The Mo i Rana update sits alongside T1’s recent push on G2_Austin, where construction of a solar cell fab began in late 2025 with a planned first phase of 2.1 GW capacity. That project, backed by the Treaty Oak module offtake, remains the clearest link between rising power demand, domestic content rules, and T1’s path to scale. Against that backdrop, Mo i Rana’s emerging AI data center potential adds a different type of optionality to the existing catalyst set.
Yet in contrast, investors also need to be aware that T1’s capital needs and ongoing losses leave it exposed if Mo i Rana’s AI interest does not translate into…
Read the full narrative on T1 Energy (it’s free!)
T1 Energy’s narrative projects $5.0 billion revenue and $504.5 million earnings by 2028. This requires 197.2% yearly revenue growth and about a $585 million earnings increase from -$80.8 million today.

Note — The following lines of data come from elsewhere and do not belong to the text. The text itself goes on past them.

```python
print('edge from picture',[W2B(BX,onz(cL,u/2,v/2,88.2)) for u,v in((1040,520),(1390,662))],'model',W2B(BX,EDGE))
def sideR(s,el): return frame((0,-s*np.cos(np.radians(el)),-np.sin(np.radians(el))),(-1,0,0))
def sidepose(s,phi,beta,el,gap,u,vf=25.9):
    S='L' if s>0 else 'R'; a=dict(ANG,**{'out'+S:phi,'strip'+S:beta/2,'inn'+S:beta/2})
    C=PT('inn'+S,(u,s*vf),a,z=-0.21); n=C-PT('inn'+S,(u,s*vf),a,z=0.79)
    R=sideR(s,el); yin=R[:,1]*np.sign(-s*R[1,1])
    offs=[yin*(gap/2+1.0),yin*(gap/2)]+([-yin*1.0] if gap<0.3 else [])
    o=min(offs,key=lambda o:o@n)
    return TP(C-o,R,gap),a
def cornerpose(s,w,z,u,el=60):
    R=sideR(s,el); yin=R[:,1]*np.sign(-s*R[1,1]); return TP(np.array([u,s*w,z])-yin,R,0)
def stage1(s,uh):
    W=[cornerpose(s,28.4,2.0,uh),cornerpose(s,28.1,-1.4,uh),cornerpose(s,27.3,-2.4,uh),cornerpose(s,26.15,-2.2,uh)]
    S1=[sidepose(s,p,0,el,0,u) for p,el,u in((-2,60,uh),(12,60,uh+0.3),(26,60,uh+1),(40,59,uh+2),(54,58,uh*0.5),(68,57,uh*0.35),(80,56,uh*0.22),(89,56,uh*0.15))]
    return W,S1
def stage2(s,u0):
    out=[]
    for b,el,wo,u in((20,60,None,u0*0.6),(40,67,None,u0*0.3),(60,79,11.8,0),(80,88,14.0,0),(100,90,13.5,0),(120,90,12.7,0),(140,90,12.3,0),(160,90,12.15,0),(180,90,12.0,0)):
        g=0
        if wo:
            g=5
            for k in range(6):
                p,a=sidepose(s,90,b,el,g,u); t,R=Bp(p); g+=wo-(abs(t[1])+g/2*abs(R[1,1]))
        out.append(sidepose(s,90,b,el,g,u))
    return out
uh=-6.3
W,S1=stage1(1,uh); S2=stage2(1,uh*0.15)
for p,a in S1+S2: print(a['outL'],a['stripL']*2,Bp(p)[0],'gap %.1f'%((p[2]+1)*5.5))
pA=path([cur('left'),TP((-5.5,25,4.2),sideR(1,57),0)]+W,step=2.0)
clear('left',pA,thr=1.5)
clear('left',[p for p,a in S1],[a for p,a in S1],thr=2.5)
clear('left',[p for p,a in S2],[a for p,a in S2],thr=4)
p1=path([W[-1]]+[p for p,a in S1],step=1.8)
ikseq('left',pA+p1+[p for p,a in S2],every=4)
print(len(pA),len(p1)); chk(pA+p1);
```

Uncover how T1 Energy’s forecasts yield a $10.50 fair value, a 59% upside to its current price.
Some of the lowest estimate analysts took a far more cautious view, assuming roughly US$1.9 billion of 2028 revenue and only US$19.7 million of earnings, so if you think the 50MW Mo i Rana allocation could materially affect T1’s ability to avoid underutilized capacity, it is worth weighing that against this more pessimistic scenario.